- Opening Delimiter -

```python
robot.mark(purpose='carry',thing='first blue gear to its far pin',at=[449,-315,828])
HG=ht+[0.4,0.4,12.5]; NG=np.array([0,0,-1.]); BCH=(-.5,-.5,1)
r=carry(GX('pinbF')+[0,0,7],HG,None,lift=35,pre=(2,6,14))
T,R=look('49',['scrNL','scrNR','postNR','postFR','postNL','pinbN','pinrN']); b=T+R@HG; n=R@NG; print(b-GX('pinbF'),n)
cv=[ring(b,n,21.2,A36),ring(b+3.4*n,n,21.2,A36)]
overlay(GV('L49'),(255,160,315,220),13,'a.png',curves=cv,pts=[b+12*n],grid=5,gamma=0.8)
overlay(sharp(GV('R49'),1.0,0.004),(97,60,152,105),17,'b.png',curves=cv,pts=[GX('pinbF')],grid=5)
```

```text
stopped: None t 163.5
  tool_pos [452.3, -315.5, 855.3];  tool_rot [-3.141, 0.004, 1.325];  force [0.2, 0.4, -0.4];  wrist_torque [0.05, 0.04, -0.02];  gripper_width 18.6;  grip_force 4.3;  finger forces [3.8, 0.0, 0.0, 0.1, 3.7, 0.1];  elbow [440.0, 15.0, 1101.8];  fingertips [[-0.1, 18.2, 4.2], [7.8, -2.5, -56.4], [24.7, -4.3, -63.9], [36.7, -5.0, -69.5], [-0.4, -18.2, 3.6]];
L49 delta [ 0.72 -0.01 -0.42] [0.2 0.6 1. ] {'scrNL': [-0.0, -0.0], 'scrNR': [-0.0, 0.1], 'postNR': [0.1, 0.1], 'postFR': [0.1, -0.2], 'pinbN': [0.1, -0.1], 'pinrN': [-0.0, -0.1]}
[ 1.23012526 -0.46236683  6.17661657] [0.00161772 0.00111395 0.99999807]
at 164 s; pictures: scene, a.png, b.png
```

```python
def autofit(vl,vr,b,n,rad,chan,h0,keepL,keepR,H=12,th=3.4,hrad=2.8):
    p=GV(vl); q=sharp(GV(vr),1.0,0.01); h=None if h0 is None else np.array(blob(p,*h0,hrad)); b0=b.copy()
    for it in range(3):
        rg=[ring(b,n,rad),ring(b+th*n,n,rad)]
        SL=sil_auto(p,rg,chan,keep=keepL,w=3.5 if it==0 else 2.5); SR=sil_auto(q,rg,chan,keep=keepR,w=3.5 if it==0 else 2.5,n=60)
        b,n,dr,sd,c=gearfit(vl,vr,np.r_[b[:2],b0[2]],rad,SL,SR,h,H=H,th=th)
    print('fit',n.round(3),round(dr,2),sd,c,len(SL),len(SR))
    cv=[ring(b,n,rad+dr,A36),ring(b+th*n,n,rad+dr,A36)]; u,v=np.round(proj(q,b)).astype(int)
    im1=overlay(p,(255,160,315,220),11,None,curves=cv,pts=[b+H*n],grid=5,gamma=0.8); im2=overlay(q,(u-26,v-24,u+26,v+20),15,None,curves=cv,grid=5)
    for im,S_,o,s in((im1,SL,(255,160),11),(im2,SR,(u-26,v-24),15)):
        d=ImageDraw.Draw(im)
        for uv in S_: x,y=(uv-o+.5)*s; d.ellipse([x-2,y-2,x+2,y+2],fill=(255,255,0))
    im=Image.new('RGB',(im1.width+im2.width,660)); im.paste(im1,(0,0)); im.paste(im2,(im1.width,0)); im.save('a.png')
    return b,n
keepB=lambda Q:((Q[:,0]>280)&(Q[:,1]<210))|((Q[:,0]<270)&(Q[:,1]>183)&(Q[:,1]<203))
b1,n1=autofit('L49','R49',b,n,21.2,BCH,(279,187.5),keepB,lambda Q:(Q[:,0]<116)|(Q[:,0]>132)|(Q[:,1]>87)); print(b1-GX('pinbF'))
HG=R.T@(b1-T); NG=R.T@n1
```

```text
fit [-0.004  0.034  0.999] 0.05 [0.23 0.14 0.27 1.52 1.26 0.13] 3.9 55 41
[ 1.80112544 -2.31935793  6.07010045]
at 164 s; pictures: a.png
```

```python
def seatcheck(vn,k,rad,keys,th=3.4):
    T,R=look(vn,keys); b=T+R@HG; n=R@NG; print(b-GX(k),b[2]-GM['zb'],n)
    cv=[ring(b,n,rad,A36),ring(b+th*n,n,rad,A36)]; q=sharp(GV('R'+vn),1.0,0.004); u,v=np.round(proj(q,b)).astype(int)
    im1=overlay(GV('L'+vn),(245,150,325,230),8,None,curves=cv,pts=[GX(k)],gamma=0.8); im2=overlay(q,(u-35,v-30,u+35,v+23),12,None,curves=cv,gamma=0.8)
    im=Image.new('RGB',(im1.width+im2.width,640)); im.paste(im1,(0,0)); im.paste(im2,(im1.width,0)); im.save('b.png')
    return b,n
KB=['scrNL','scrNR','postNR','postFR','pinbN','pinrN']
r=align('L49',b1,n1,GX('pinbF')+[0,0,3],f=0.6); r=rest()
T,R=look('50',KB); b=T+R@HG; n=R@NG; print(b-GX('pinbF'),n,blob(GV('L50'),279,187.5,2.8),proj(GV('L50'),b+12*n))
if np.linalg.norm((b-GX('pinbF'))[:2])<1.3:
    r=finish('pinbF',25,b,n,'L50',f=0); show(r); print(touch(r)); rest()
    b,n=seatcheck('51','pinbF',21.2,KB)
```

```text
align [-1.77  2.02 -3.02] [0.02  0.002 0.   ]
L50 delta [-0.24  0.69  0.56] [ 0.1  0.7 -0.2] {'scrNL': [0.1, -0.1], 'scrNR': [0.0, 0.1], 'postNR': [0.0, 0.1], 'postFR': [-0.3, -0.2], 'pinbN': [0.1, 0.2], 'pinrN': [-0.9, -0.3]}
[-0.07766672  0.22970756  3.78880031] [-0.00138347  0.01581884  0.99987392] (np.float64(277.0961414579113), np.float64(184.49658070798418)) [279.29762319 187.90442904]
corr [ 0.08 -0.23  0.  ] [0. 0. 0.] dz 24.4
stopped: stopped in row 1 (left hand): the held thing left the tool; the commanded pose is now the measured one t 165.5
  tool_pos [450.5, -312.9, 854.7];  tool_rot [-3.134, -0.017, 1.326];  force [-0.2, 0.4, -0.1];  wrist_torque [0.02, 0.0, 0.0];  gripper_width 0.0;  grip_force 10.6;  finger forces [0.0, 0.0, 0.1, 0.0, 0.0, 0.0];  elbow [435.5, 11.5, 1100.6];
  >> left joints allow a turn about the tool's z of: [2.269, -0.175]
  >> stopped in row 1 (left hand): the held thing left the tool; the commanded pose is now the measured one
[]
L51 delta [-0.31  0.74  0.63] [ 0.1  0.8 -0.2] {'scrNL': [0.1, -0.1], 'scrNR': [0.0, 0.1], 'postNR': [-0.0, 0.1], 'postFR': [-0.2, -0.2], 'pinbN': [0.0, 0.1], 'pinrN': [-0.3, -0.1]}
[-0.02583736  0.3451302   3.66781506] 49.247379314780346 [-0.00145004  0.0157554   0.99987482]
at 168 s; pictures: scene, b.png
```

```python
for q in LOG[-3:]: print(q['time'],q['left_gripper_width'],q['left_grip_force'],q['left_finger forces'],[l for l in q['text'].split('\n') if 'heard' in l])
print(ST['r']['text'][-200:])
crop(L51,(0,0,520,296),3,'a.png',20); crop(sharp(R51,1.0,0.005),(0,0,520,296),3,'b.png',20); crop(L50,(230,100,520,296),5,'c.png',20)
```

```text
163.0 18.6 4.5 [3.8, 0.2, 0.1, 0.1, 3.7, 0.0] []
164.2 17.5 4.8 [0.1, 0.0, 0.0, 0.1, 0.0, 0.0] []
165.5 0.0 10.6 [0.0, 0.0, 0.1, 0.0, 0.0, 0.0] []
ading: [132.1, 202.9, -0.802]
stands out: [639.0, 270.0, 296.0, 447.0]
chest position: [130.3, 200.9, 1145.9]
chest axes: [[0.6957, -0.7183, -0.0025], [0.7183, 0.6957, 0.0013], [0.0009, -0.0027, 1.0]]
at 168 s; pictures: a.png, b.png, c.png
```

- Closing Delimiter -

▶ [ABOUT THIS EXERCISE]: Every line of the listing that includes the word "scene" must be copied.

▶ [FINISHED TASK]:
at 164 s; pictures: scene, a.png, b.png
at 168 s; pictures: scene, b.png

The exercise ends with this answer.